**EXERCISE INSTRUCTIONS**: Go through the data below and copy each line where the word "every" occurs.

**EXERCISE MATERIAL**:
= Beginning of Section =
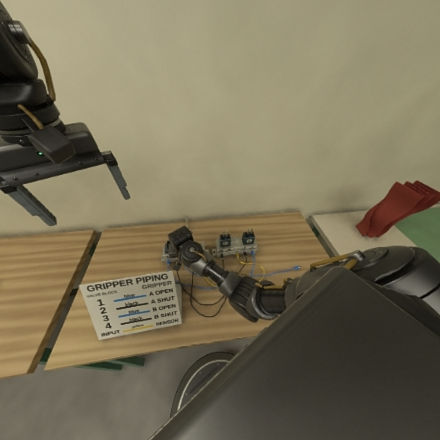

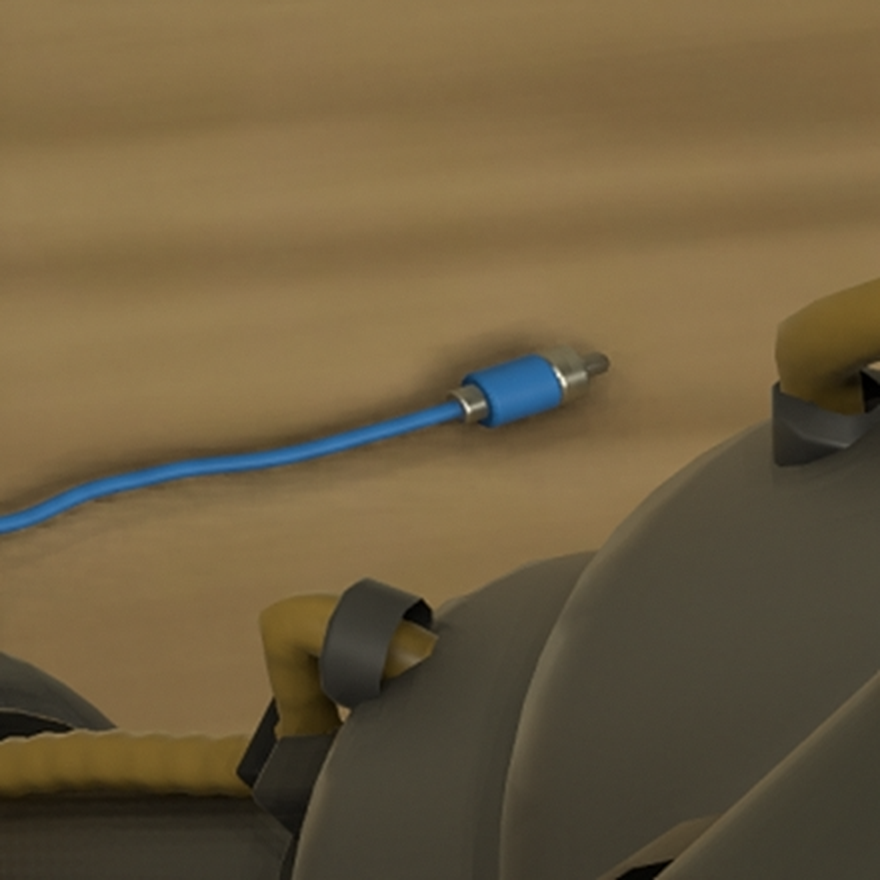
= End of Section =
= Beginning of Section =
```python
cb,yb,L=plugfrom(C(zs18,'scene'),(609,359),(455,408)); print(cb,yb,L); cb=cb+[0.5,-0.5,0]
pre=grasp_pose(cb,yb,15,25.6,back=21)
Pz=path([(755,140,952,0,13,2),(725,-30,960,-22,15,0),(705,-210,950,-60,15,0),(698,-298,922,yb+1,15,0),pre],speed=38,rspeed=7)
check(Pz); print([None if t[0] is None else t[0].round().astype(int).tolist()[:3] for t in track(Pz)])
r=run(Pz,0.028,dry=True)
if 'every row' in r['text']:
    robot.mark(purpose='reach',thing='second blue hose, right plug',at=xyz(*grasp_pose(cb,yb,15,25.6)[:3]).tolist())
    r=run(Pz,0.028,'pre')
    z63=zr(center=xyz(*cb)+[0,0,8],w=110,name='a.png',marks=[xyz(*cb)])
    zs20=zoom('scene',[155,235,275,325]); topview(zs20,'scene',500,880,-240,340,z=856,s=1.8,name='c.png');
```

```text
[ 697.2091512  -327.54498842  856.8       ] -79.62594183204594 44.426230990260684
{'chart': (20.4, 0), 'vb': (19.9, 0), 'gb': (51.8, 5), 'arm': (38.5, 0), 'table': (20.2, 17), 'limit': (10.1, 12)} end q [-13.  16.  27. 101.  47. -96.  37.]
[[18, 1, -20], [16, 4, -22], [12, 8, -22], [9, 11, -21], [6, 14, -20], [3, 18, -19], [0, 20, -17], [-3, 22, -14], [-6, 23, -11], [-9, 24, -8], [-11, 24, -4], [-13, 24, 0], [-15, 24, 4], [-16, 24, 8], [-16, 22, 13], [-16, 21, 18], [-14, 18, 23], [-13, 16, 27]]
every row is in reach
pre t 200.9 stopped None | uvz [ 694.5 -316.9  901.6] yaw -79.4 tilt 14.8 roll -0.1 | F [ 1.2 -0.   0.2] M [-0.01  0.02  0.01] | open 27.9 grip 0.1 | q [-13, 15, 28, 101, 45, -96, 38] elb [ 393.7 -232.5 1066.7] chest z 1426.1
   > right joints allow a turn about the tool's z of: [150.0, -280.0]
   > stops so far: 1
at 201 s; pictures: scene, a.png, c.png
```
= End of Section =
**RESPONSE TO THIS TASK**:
if 'every row' in r['text']:
every row is in reach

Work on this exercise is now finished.